Coober and Kostas

Sunday, August 02, 2015
Coober Pedy, South Australia, Australia
Day 14 – Coober and Kostas

Today we left Marla for points South . If I thought some of the country we’d been through was boring, well, this part of the drive surpassed it! The desert is more of a
gibber plain here with rock armour on the surface rather than the red sands of
the heart. In some areas there are hardly any bushes to break up the landscape and I swear I could make out the curvature of the Earth!

We stopped at Cadney homestead for coffee “only instant sir” well a pot of tea then “self serve with tea bags”, oh, ok then…said we to the nice Estonian girl who was very polite but very direct and succinct. The homestead is about as “in the middle of nowhere” as anywhere we’d visited. One of the signs leading up to it said “stop for a cuppa so we both don’t starve!”
– I believe them!

We parked in the restaurant section of the homestead, which Graeme thought may have been a former “Wayside Inn”. The walls were decorated with a variety of paraphernalia, from old saddles to saws, a ubiquitous photo of R .M. Williams and the like…interspersed with gaming machines and a pool table. In the centre of the room sat a large circular fireplace with a box of firewood. 
 
G spotted an old paper in the box, presumably used to get the fire going, so of course he pulled it out and read it, out of date and missing pages, while we had our tea!

We arrive at Coober Pedy around noon, refuelled the car and ourselves and went looking for the visitors centre and attractions. I was determined to get underground somewhere
and perhaps buy someone some opal. We wandered into a shop which was pretty much in the dark. The owner had all the lights turned off, presumably to save power. Anyway Kostas
the Greek opal dealer turned out to be an engaging character “…here for forty tree yeeers”, he exuded cheerfully and after he had lightened my wallet by a not insubstantial sum, we wandered off and found the Umoona Museum. Umoona, by fitting both the categories of a)
interesting and b) underground, ensured that we wandered through!  It was lovely and cool inside, we were told it was 31 outside and it felt like 20 inside .

Umoona is very well implemented and has won several awards. There are displays about the aboriginal culture of the area, information about fossils and of course the opal mining history. 
A cinema there was not operating and we didn’t have a lot of time so we didn’t ask to see the show but I’m sure it wouldn’t have been a problem.

We climbed up on the mound of earth or spoil that covers the museum which offered something of a lookout over town. In the adjoining yard there was something that looked like a spaceship! Graeme thought it may have been a hovercraft in a previous life but later we figured it was from a film set or something as it was too much like something out of a
movie! Possibly a failed tourist attraction?
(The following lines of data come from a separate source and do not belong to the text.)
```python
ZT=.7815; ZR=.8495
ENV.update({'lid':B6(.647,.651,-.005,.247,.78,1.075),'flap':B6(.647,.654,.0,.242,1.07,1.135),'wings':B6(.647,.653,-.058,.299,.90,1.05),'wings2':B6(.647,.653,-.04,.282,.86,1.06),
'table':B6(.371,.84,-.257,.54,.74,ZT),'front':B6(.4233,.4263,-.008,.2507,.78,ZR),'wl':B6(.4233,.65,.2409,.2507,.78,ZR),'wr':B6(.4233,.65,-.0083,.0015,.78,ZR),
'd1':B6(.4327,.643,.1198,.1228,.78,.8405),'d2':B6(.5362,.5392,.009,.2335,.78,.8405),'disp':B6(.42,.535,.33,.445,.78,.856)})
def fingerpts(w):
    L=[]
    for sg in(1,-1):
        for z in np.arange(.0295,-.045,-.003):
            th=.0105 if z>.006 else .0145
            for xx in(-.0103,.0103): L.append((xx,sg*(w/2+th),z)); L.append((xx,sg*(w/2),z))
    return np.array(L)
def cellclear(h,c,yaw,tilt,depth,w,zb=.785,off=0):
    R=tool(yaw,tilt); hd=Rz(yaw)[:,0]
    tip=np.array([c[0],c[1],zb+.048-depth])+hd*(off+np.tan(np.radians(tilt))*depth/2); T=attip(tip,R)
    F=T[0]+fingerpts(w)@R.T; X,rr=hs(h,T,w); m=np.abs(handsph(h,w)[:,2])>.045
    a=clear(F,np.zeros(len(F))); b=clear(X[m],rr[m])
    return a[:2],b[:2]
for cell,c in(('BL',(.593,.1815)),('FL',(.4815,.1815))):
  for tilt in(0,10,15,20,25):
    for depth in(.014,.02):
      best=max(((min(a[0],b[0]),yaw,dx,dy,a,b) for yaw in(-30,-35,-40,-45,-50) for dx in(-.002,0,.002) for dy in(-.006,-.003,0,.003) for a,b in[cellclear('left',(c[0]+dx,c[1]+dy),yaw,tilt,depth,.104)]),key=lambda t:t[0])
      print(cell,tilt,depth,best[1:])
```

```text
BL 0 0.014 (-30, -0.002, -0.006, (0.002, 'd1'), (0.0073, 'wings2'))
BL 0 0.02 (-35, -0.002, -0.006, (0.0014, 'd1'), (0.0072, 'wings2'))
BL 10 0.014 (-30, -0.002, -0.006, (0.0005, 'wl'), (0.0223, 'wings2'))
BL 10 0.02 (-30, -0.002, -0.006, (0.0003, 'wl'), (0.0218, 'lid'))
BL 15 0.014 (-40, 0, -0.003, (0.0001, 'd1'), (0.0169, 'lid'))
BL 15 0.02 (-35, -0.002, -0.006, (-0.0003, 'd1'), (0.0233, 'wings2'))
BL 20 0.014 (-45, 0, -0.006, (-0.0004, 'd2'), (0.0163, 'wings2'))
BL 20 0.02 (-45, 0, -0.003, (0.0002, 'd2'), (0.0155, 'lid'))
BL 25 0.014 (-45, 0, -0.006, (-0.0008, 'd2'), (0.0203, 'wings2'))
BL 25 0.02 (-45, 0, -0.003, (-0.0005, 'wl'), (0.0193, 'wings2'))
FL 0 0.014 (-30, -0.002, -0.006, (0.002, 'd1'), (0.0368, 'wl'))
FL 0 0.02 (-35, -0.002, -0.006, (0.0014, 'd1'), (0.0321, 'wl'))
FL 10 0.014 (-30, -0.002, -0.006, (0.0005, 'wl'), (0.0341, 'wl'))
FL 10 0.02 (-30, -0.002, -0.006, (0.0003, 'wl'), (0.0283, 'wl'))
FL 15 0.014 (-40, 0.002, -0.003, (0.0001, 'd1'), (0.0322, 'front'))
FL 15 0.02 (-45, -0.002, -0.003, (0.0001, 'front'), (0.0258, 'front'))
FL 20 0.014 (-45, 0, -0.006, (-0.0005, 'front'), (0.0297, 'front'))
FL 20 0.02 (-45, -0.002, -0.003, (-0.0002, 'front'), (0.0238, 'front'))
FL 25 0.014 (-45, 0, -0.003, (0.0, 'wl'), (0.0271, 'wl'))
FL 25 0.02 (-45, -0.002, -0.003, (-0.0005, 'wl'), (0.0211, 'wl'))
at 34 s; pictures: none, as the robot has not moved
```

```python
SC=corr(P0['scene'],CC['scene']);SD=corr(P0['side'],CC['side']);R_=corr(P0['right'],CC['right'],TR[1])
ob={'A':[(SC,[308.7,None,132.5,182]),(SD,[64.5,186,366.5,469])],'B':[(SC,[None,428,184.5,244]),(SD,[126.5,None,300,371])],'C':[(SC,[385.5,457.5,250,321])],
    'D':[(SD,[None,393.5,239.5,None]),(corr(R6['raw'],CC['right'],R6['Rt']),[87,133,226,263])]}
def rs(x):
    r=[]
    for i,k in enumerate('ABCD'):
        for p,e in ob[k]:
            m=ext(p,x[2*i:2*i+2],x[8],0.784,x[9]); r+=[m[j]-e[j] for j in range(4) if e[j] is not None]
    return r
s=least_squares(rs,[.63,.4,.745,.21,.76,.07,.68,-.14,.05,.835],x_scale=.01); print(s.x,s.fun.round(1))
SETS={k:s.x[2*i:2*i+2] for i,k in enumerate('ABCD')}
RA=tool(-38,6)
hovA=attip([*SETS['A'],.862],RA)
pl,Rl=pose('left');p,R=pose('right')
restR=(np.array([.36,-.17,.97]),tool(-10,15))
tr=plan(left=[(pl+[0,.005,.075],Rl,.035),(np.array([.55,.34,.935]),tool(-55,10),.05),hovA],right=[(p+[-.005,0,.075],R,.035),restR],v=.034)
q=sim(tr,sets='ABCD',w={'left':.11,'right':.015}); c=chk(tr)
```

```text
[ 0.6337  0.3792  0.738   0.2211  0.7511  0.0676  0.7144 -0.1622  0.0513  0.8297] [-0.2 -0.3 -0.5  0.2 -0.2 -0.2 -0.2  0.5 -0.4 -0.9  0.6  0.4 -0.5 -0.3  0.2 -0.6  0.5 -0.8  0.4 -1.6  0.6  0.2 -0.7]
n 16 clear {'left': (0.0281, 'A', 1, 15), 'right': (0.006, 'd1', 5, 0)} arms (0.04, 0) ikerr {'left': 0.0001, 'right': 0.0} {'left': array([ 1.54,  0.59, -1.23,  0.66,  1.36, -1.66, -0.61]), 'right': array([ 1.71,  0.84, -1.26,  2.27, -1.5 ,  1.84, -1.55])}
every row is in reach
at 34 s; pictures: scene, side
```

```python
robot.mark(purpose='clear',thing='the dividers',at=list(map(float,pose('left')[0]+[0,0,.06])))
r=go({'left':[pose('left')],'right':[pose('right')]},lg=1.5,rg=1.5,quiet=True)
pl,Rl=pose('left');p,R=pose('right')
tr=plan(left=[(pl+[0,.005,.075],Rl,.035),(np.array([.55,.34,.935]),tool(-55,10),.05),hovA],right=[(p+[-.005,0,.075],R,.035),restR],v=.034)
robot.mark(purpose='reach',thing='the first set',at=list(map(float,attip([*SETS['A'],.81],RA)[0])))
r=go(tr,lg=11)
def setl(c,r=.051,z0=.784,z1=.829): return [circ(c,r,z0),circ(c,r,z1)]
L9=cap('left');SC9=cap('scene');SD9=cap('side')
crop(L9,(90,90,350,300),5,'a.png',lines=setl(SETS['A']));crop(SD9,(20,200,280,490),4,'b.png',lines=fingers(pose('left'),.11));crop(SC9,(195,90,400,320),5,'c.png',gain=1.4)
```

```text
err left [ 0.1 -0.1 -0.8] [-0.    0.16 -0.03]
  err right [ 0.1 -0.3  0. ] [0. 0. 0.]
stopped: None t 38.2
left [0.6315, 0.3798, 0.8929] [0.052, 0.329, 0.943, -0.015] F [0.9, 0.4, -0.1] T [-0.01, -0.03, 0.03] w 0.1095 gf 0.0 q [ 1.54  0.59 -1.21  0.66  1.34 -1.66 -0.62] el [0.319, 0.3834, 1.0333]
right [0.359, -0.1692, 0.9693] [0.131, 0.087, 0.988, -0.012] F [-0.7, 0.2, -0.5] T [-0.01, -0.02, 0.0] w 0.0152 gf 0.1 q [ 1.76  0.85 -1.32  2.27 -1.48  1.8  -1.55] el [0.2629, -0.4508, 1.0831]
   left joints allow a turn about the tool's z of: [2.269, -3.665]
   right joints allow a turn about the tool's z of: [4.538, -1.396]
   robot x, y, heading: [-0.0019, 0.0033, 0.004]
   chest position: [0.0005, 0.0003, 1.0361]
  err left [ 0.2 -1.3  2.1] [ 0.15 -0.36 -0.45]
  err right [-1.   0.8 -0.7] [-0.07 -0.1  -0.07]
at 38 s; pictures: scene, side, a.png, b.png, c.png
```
We trundled on, headed for Glendambo for the night, in order to reach Broken Hill around lunchtime the next day. Our gentle nor’wester turned into a gentle and then not so gentle sou’wester as a front came through . The girl at the Coober Pedy visitor information centre told us it was 31 degrees but that “tomorrow will be 17!”  I’m trusting that the gusts will
ease off over night!

The water here is very hard, we were warned not to drink it or even boil it to drink! It tasted
salty in the shower. Fortunately, we still have plenty in the underbody tank, a 15 litre bottle onboard and a 20 litre jerrycan as well.

Graeme, as he is won’t to do, finished some leftovers for tea while I did some file rearranging on my tablet, content with some nice crackers and cheese when we arrived and set up - this touring is such hard work!

We settled down with GG a tad concerned that he might have nightmares about being on a ship at sea in a hurricane given the way the van was rocking around!